ZACHARY Buxton was up against it before he was even born.
His mother was a heavy drug and alcohol user during her pregnancy in 1988.
His father introduced him to cannabis when he was five, and the boy was a daily user by the age of 10. He started using amphetamines daily when he was 11, and was a daily heroin user when he hit adolescence at 13.
At 5.30pm on Anzac Day, 2014 when Buxton confronted two women on Beaumont Street, Hamilton, produced a knife and said “Bags, ladies, please”, the 25-year-old had been in and out of jail and juvenile detention for a decade, and had an appalling criminal record.
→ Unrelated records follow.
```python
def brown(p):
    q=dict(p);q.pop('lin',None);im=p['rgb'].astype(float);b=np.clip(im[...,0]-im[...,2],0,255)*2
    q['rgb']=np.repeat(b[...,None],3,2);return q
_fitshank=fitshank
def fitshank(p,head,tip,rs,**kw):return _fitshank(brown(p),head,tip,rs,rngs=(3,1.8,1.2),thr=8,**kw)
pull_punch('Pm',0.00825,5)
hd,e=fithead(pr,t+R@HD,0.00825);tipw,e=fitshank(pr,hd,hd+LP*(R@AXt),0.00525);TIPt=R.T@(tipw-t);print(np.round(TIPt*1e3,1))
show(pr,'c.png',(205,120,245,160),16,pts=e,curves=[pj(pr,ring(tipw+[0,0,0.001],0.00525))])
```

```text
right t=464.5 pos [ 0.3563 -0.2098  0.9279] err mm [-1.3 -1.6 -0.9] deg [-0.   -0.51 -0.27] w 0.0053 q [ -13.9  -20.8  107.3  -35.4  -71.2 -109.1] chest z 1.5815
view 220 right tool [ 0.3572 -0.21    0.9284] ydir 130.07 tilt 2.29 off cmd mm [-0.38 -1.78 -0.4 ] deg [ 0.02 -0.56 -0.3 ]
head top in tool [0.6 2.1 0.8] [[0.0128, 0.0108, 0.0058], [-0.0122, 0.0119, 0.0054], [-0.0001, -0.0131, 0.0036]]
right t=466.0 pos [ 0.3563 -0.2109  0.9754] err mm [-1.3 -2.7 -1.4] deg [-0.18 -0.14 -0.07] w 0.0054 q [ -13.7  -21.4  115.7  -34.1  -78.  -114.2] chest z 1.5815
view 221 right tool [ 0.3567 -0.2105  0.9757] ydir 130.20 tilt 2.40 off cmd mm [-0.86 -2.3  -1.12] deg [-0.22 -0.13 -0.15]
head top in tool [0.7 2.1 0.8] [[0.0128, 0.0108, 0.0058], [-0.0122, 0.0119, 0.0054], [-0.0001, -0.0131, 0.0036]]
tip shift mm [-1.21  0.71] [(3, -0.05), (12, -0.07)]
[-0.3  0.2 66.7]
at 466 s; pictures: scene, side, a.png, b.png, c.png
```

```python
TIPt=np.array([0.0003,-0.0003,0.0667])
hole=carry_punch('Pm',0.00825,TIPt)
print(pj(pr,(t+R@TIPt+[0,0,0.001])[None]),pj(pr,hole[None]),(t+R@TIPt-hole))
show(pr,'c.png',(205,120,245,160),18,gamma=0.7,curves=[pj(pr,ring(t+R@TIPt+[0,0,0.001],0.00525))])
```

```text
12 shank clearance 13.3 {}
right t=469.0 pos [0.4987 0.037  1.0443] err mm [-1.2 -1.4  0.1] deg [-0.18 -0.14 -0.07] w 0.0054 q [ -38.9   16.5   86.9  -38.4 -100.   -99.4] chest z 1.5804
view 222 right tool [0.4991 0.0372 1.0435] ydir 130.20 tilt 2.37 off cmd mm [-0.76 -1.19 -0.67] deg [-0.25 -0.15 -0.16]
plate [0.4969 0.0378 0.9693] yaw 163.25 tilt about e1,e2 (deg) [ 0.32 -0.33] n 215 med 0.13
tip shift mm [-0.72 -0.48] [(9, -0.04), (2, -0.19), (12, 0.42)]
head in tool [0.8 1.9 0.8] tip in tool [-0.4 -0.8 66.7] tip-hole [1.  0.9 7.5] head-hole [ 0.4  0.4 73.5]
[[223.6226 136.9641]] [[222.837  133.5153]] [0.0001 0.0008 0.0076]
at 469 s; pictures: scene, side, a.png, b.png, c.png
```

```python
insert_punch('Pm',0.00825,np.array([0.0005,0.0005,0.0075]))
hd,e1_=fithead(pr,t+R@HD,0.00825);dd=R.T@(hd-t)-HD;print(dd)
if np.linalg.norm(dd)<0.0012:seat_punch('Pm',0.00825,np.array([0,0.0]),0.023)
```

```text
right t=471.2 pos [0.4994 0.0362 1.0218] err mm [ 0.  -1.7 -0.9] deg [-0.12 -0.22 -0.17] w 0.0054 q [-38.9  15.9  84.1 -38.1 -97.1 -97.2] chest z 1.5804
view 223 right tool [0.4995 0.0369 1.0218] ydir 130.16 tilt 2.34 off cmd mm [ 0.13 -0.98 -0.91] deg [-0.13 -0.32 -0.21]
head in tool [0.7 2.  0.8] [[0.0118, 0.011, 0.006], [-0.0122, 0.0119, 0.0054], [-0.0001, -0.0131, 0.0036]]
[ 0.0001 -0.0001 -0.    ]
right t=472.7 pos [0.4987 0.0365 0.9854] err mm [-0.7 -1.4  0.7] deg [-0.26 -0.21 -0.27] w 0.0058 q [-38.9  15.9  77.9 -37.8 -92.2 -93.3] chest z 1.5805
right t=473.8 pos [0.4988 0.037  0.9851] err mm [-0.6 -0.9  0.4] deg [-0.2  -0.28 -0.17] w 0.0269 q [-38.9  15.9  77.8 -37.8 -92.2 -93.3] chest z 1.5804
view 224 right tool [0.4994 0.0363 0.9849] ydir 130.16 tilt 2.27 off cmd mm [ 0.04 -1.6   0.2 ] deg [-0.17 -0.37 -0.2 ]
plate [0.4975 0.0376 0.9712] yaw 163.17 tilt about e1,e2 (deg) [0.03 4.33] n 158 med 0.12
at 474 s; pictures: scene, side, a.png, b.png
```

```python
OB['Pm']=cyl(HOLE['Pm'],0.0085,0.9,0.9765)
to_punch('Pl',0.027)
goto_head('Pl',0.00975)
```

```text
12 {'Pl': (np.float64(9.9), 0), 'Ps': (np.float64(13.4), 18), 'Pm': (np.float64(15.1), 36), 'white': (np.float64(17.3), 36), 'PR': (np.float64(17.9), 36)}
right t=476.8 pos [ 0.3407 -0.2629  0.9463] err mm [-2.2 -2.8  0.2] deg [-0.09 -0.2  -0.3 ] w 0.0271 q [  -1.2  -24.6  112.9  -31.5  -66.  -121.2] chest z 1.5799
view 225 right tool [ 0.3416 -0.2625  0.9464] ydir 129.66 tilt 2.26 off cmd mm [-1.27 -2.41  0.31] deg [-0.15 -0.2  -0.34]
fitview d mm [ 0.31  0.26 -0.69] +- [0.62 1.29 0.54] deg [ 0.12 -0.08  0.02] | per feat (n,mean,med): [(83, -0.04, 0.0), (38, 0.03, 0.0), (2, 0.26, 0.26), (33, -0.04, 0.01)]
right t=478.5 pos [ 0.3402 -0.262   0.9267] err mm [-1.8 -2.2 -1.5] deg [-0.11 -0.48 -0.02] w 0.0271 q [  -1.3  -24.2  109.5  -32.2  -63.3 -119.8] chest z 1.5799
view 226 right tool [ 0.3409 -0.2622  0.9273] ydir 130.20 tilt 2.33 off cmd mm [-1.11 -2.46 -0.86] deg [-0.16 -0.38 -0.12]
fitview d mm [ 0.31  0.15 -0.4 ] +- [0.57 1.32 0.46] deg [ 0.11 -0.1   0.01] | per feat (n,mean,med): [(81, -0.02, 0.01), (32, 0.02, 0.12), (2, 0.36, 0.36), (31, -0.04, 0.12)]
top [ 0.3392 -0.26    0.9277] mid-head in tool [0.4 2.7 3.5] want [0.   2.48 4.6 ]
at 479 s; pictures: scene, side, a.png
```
But the NSW Court of Criminal Appeal on Monday quashed a Newcastle District Court judge’s maximum jail sentence of nine years and five months for the crime and imposed a maximum sentence of six years and five months jail term, after ruling the original sentence was manifestly excessive.
Two of the three appeal court judges found the District Court judge’s sentence overstated the seriousness of the Hamilton offence and gave insufficient regard to Buxton’s background, including that his adult illicit drug use stemmed from being given cannabis by his father at just five, and more serious drugs from 11.
The nine year and five month sentence was generally reserved for more serious offences armed robbery offences by people with criminal backgrounds similar to Buxton’s, Court of Criminal Appeal Justices Tom Bathurst and Michael Walton found.
Buxton was wearing a black hooded jumper when he approached the women, and produced a 15-20cm long knife when he was about a metre from them.
One of the women ran across the road screaming “Help” while the other threw her bag at Buxton before she also ran across the road.
Three men chased Buxton who dropped the woman’s bag and ran off. He was later picked up by police and charged. He was on parole when he attempted the bag-snatching, after three years’ jail for an aggravated robbery on a train in which a man was stabbed in the stomach.
The court heard Buxton started offending when he was 15, and had three armed robbery convictions on his record.
He also had serious drug-related mental health issues and posed a “significant risk to the community” because of an inability to understand his hopes of living a “lawful lifestyle” was not possible because of a cycle of illicit drug use and criminal offences.
During sentencing in 2015 Newcastle District Court Judge Peter Berman said both Buxton and the community would benefit if he gave up his “life of drugs”.
Justices Bathurst and Walton said it was significant that Buxton was introduced to drugs at just five years of age and experienced significant emotional neglect as a child.
Buxton’s earliest release date is April, 2018.